In Windows 98, I used some custom setup programs to remove the "webby garbage" from it, including Internet Explorer. It deleted the IE shell, cleared all the registry keys, unregistered the COM objects, and removed them, and put in the Windows 95 OSR 2 shell. I used a setup like this for a long time. There was a similar program for Windows XP.

 

On key theme is everything Microsoft touches is bad. When they get code from someone else and touch it, they'll just make it worse.

 

They almost delayed Linux 6.13 because Microsoft apparently doesn't understand the fundamentals of Control Flow Integrity.

Message 9 of 14
IsambardPrince
Established Contributor

Re: Trojan Virus here


@GZG wrote:

@Gunnerboy wrote:

Curiously, that's the username of one of our members.  My Malwarebytes used to keep detecting it on any page with their posts.

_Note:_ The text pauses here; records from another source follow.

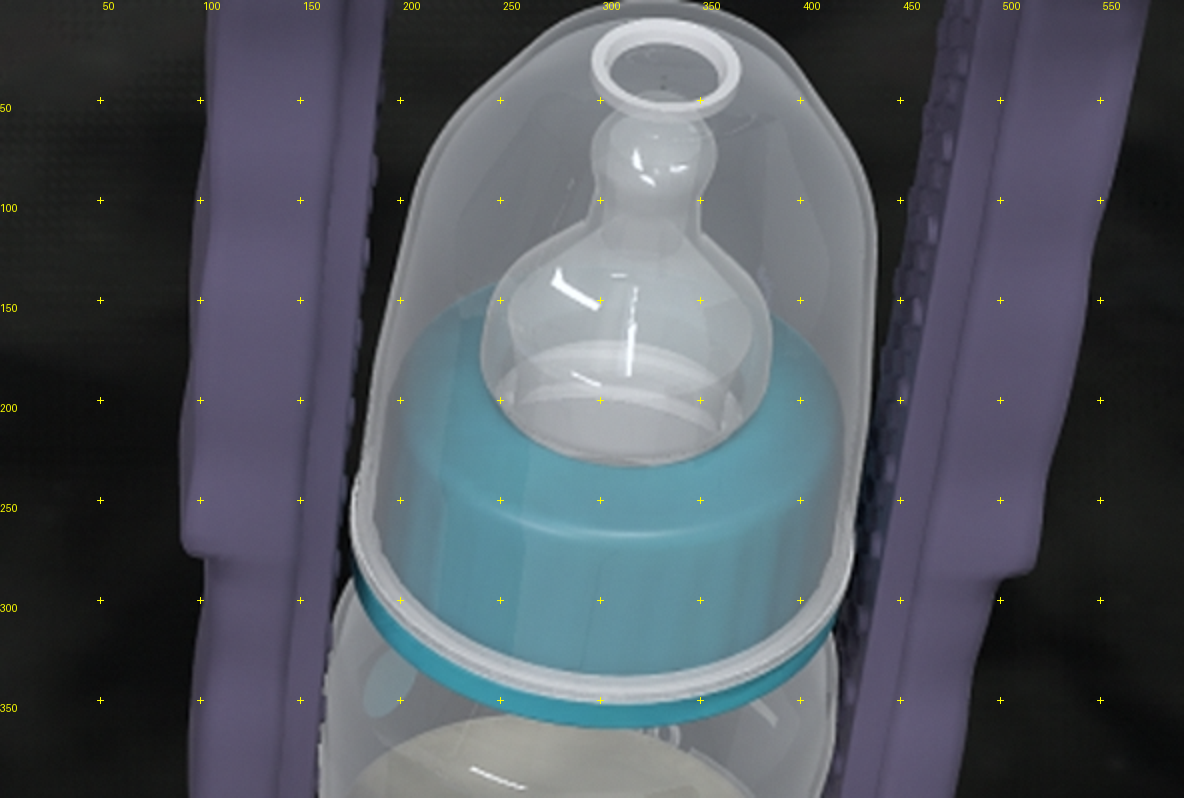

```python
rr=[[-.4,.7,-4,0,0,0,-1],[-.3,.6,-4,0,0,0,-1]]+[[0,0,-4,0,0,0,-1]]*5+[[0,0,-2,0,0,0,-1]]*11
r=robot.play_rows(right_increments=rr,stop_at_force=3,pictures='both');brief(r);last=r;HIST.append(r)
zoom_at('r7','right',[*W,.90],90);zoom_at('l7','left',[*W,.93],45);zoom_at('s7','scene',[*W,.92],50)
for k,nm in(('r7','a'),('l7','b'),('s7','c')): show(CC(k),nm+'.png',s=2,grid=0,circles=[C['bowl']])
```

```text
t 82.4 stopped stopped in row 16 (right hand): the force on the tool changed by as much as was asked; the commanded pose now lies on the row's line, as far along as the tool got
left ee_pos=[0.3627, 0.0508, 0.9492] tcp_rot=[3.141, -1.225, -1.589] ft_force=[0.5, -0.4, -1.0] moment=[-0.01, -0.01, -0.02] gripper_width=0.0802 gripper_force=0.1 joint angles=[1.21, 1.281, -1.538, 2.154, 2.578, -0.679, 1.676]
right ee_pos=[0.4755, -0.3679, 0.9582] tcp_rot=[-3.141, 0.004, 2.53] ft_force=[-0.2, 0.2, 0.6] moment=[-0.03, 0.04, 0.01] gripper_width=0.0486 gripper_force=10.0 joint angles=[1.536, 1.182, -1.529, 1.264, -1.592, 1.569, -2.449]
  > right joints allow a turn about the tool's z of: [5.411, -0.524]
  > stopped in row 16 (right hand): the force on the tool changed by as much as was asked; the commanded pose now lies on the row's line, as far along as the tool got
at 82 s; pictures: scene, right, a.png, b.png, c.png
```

malwarebytes is picking up on somebody's username, matching them to a suspicious website and labeling myfico as suspicious? 

 

hilarious


I suppose I have to be careful with what I say because I angered at least one security charlatan badly enough that he started stalking me a few years ago, but I would not put stock in the "security" industry whereas "stock" is your important data. 

 

Google at least seems to take things seriously andd do as well as can be expected though from what I've seen of my Chromebook.

 

But that's security as a process. Security as a product is usually nothing more than a soothing placebo. Sometimes even counterproductive.

 

Examples of counterproductive security products:

 

The user may believe that "since I have antivirus software" it's safe to run any program they find when it is not.

 

The user may get tired of seeing warnings because they know they're frequently popping up and often wrong, and ignore one when it is serious.

 

(The popup that is the subject of this post is an example of the nonsense that can cause "warning fatigue".)

 

The product itself might end up spying on them.

 

The product itself may interfere with the normal and expected performance and tasks the computer should be doing.

 

Many years ago when I used Windows, I did get infected by a botnet worm.

 

However, I was able to study how it worked and counterattack the ring that was running the network, by infiltrating the C&C server, and bringing their network down by disinfecting many thousands of zombie computers all at once.

 

In my experience with Windows malware:

 

The really bad stuff is almost impossible to detect or remove. It will go to great lengths to hide its presence, and this is aided greatly by the horrendous and sometimes undocumented design of Windows itself, where some parts of the ssytem even exist in a separate context from the antivirus software (as Windows has pluggable API modules, a "Native API", data stream forks in the file system, and other junk), preventing it from helping you at all. In the case of the "Native API", most of it actually has been documented, just not necessarily by Microsoft. Windows has been largely reverse engineered by various people who wrote documentation and open source code themselves, so it's not like it's some great mystery.

 

I would recommend just not using Windows. Literally anything else you're likely to choose is designed better.